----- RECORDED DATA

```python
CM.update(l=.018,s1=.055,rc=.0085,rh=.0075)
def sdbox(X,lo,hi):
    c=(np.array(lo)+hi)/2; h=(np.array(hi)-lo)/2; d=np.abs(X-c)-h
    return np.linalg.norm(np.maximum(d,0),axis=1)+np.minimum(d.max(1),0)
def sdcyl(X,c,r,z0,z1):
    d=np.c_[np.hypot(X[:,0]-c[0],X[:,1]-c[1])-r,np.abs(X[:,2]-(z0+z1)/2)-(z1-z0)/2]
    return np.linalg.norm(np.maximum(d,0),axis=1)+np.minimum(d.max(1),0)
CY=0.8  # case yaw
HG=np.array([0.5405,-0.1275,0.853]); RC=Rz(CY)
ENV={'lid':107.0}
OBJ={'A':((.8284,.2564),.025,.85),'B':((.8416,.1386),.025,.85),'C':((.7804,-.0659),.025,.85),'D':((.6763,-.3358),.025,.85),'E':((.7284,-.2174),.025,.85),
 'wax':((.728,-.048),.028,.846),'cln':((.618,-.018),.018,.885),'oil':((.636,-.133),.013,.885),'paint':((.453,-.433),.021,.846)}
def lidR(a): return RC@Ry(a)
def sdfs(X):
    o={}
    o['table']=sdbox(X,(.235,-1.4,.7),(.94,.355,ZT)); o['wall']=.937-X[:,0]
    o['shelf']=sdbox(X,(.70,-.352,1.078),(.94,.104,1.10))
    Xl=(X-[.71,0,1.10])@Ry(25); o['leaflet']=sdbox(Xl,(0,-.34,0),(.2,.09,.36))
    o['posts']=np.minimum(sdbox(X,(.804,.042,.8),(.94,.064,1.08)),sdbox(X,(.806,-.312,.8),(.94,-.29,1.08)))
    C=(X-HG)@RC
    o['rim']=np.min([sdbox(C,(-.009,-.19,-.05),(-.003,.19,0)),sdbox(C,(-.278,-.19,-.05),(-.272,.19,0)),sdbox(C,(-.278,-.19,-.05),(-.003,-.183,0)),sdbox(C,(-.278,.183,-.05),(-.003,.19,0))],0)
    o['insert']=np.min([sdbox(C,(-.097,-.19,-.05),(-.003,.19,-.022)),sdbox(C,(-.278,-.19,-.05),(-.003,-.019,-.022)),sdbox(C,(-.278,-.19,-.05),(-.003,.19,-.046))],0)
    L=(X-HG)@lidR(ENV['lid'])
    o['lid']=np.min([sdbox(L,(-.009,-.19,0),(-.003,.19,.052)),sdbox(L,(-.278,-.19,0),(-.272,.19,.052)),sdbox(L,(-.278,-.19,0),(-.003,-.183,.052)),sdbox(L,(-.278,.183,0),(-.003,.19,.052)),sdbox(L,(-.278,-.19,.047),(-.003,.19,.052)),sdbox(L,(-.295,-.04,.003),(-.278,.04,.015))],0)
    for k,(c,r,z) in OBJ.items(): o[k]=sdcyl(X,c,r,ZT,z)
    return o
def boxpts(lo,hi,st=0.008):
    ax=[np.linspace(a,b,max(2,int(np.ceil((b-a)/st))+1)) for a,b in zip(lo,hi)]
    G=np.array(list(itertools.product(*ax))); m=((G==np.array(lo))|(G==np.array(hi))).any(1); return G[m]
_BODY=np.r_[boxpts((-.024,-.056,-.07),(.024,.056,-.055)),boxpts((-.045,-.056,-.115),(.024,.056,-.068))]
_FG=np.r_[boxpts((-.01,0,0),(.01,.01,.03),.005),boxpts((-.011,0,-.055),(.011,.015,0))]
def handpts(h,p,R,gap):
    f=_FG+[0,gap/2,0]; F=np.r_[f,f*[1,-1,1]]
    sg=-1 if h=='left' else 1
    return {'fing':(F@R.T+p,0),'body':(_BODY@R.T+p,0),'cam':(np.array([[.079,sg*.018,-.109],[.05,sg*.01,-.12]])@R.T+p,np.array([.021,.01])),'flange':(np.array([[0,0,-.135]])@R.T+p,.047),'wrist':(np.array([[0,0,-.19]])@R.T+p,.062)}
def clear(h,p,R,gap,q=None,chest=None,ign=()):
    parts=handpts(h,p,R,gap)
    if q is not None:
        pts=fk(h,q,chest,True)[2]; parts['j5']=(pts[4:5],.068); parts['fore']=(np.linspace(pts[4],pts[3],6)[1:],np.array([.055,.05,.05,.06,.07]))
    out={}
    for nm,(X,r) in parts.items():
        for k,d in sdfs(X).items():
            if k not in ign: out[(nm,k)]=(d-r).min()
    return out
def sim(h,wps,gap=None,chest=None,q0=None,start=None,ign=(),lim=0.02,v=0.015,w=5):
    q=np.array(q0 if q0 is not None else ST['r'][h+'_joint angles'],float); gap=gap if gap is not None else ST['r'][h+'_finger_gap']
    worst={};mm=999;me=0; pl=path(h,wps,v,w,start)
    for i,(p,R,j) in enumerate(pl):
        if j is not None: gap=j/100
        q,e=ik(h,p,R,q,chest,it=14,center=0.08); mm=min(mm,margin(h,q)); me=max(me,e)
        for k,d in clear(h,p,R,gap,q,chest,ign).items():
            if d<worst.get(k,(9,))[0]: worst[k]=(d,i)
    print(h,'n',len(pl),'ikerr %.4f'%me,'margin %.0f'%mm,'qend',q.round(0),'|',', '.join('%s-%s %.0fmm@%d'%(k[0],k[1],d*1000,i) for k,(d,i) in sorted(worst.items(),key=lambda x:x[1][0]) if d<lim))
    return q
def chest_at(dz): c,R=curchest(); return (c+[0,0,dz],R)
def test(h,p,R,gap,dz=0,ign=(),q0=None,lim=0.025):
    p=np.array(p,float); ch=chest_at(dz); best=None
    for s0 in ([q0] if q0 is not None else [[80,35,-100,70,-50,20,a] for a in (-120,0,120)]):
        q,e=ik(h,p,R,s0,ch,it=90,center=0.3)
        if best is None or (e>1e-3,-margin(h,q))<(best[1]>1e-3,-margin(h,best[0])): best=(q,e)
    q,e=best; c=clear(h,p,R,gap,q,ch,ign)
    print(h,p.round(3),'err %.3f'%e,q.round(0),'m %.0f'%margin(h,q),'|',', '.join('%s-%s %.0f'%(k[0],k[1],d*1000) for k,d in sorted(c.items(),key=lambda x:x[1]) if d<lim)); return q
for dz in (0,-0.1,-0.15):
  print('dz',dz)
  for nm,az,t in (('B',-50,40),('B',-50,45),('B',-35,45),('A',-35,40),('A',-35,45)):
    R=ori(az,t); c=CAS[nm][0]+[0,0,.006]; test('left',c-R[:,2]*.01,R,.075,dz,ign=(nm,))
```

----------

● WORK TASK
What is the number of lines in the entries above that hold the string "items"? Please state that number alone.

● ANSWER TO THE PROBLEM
6